4. Establish boundaries.

The bigger your family is, the more important this strategy will become. Set goals at the beginning of the summer on how the group will use their time, and stick with it! Common boundaries that help families stay connected (and avoid summer burnout) may include:

  • One sport per child
  • Additional sports must be done by everyone
  • One work trip per month for mom or dad
  • No business work after 11 pm
  • No friends sleep over one weekend a month
  • Only one workday allowed per family vacation

You get the point. Settling these things in advance results in fewer hurt feelings when expectations are assumed but not understood by everyone.

Bonus tip: Boundaries get broken, so expect this and schedule a check-in time to see how everyone is doing. Can an additional sport be comfortably added without messing up the dynamic? Will that extra work trip be OK if the family can come along and enjoy the hotel pool? Use common sense to build flexibility in when it agrees with everyone.

5. Communicate

There’s no good reason for families not to know what’s going on these days. With shared calendars, cell phones, text apps, and social media, there are more than a dozen ways to let your family know if plans have changed. Use the tools at your disposal to form your summer plan, and quickly advise on next steps if something changes. Some recommended tools for family communication hubs include Cozi, a specifically family-focused app, or a more generic tool like Trello.

Bonus tip: Kids that may be too young to carry a phone to school may be the right age for a “summer-only” phone. Consider investing in basic smartphones or refurbished models that keep them connected while at camp or a friend’s house. You don’t have to load it with a lot of data; many parents do a wi-fi only plan with just a few GBs of data. Do what you need to get them through summer, and don’t feel they need to keep it after school resumes in the fall.

6. Consult the experts.

While it’s admirable to want to go your own way on this, networking with other working parents really does help. Whether it’s a Facebook group, a set of articles, or just that dad you know from that one soccer camp, get some input when needed on new ways to handle problems. Not everyone’s advice will work for you, but it can inspire new solutions.

Bonus tip: Need a truly fresh perspective? Start by asking those who work from home and homeschool how they handle it. These are parents who are in the trenches of work and family balance all year long, not just during the summer. Check out blogs written by business-owning homeschoolers to get ideas for engagement and schedule management.

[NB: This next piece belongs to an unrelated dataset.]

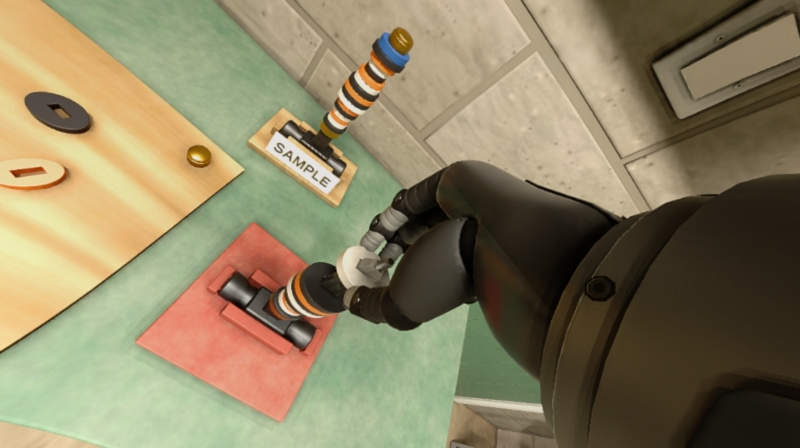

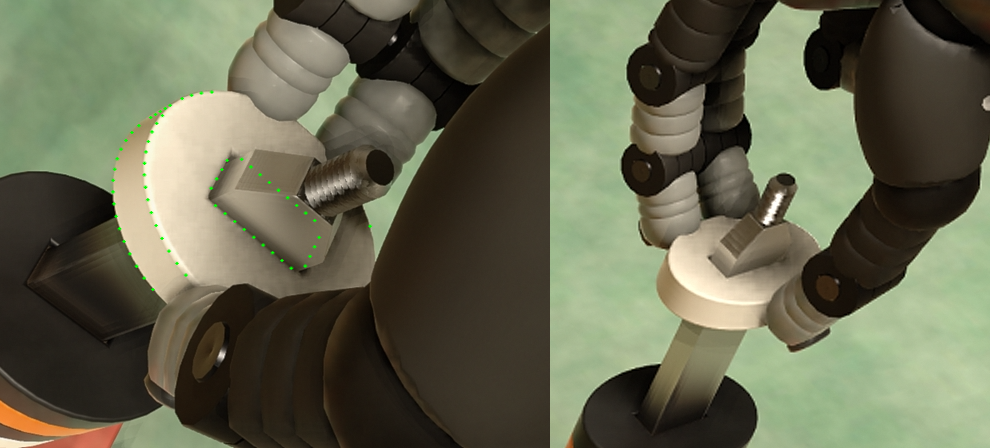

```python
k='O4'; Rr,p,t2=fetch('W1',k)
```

Sometimes, despite our best intentions, things can go south very quickly during the summer. Sickness, a family death, moving, or a change in business can all destroy our solid plans, leaving us scrambling to recover. The good news is that business owners are already experienced in risk, mitigation, and incident recovery. Team up with your loved ones to create a new plan moving forward, and always remember that your family is the reason you do your business. Without them, the other stuff may not mean much, at all.

This article was originally written on May 24, 2019 and updated on February 1, 2021.